The people who move to San Francisco for tech jobs are workers, and most of San Francisco’s working class lives in Tracy because the city reserves apartments for the bon vivant gay couple that doesn’t want to let go of their rent controlled pied e terre.
But the fact remains that we have a large underclass of people in SF who can only survive because of the artificial system of rent control, which in turn suppresses the provision of rental housing and deters the new build of homes.
Those renters crowd out those wishing to move here for job opportunities and drive up rents for new arrivals. Most of these subsidized tenants could live somewhere like Oakland and commute to SF. And that does not have to be by car – there is BART, ferries, buses etc.
SF does not have a shortage of homes. It has a surplus of people who cannot really afford to be here.
Exactly there’s no crackdown on unscrupulous Private Equity groups owning 40% of the housing stock via LLC’s and no-list sales, instead Wiener focuses on bulldozing existing affordable long-term rent controlled housing and putting up the opposite on all counts. It’s disgusting, YIMBY is a complete machiavellian charade being pushed by the industry using PAC money. The opposite of grassroots, grass seeding.
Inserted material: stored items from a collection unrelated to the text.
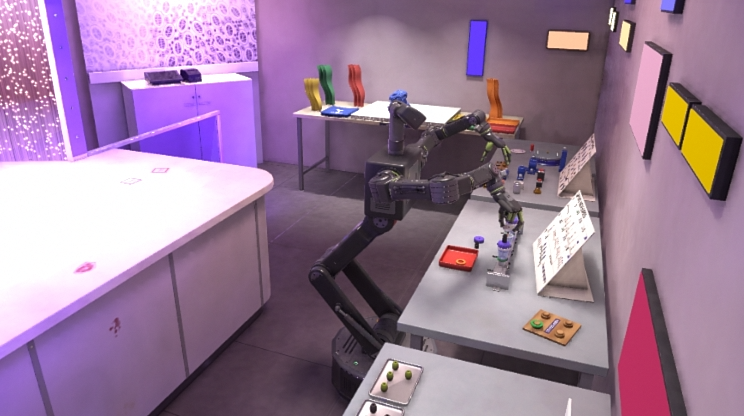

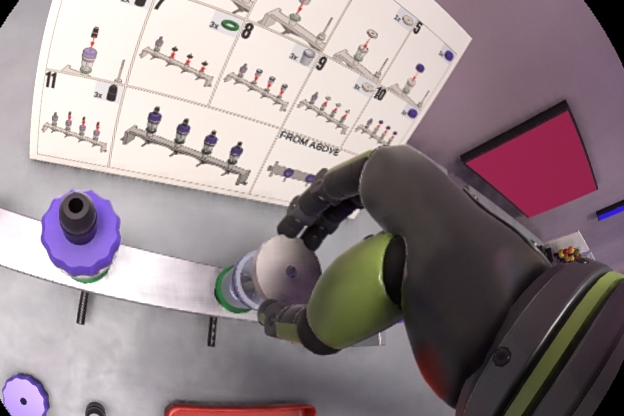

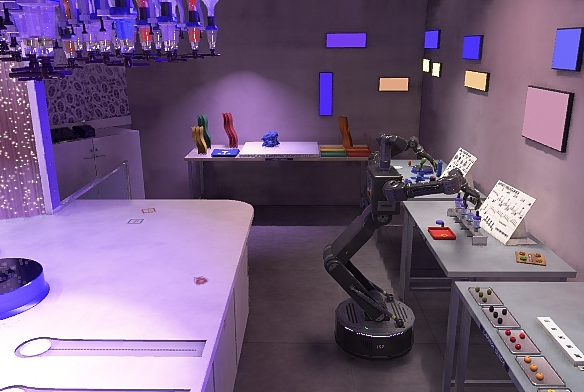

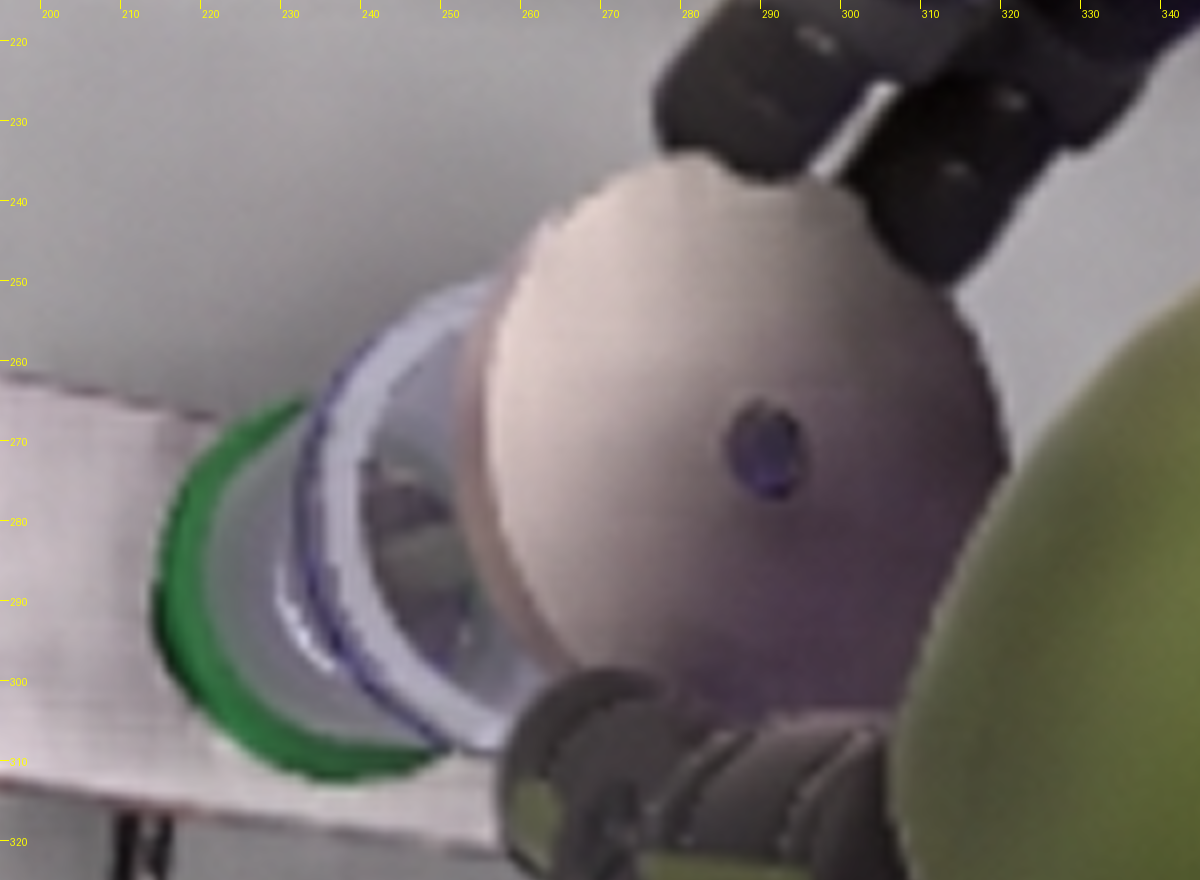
You think people who already live here and have spent decades creating and supporting the infrastructure you want to enjoy should leave the city so a nomadic group of meritocracy bros chasing unicorns can maximize their housing cost margins until the AI equivalent of Dutch Elm Disease wipes out their urban monoculture? That’s like walking into a restaurant and telling people who are already dining at their favorite local spot that they should GTFO and give you the table because you think your fit is better for the ambiance. It’s a city, not a theme park.
I was certainly happy to see Elon Musk leave town.
Wow thanks David for taking a break from your endless rereading of Ayn Rand books to share an opinion.